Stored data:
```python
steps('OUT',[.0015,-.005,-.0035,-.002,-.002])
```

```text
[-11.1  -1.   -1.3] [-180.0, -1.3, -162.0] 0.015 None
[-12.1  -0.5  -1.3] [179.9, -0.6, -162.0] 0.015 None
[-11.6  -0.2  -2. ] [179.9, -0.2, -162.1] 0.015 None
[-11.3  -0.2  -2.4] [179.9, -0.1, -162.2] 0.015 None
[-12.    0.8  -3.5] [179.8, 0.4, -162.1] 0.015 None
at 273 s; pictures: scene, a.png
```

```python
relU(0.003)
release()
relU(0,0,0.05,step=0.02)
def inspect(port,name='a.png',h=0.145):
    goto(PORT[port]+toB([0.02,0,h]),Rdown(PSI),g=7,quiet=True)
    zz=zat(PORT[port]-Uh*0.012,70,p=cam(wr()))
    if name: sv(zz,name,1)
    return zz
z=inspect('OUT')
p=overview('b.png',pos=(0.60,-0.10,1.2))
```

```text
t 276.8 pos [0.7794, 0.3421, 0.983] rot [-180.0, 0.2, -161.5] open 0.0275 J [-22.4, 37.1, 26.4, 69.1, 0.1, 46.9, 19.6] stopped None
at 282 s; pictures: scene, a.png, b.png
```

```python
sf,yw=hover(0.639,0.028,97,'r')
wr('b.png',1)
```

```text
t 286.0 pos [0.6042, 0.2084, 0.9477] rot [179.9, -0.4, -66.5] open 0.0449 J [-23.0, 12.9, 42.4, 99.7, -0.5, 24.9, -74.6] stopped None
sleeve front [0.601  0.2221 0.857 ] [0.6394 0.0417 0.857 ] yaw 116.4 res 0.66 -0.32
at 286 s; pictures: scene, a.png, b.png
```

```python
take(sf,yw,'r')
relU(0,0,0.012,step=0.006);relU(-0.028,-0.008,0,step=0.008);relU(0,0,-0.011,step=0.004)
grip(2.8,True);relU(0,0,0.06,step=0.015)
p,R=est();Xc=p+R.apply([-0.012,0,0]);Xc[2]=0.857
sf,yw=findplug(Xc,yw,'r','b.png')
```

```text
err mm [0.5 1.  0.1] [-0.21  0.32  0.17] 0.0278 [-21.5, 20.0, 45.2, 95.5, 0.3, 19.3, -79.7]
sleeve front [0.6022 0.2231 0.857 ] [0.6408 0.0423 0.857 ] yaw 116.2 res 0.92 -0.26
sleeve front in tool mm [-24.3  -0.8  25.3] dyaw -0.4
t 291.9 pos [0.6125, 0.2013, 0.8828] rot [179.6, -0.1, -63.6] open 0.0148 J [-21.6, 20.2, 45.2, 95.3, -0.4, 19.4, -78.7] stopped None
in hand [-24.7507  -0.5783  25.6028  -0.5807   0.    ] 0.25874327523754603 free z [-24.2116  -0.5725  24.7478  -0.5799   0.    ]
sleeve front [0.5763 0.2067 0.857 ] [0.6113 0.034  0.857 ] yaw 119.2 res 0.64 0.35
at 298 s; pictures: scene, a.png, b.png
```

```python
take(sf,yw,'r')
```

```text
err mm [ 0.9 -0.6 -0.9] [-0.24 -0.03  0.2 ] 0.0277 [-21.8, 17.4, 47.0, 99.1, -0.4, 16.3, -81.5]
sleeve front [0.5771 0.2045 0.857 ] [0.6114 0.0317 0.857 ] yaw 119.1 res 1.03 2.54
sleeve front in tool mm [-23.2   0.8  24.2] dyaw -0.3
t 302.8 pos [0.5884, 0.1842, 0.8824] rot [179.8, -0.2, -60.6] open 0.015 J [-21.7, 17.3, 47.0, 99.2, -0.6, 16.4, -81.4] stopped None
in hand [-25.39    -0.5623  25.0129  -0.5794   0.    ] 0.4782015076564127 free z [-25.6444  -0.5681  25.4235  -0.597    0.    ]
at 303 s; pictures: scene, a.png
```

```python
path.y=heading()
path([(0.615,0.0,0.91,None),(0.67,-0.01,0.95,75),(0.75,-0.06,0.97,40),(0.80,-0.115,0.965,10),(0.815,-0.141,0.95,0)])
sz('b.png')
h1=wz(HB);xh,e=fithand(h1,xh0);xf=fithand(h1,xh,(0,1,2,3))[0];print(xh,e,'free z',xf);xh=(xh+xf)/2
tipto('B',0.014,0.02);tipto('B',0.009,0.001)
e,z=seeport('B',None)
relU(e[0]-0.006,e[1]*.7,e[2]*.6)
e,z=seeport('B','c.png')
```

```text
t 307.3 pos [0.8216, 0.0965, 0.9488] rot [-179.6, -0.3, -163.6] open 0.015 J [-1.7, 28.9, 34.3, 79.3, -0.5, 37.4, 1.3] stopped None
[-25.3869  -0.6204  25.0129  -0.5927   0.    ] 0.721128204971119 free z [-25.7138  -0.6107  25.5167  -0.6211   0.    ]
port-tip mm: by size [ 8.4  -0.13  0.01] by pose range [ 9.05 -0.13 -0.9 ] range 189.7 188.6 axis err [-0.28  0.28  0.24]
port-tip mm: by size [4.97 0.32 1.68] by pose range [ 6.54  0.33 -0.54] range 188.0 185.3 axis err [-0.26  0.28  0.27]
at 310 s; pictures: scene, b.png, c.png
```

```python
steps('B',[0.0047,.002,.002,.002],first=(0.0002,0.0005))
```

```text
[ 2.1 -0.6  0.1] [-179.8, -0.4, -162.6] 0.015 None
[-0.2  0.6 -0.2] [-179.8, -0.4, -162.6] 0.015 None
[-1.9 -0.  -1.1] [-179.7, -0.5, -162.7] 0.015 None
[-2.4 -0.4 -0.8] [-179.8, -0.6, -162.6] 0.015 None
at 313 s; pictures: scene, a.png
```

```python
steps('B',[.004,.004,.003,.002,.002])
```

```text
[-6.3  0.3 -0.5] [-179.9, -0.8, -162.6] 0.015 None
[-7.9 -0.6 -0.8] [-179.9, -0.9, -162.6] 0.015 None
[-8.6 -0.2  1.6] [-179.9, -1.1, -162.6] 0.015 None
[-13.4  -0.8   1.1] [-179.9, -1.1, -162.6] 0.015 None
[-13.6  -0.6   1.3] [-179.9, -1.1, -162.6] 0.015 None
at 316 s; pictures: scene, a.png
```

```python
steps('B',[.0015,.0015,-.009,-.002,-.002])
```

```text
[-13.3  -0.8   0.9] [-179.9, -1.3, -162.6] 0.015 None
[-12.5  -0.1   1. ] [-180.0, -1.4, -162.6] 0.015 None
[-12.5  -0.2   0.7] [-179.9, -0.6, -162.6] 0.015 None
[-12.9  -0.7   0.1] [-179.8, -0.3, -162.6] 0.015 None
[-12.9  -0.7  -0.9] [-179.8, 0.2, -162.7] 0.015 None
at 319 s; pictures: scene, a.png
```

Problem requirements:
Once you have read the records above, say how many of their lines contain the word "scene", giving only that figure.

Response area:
9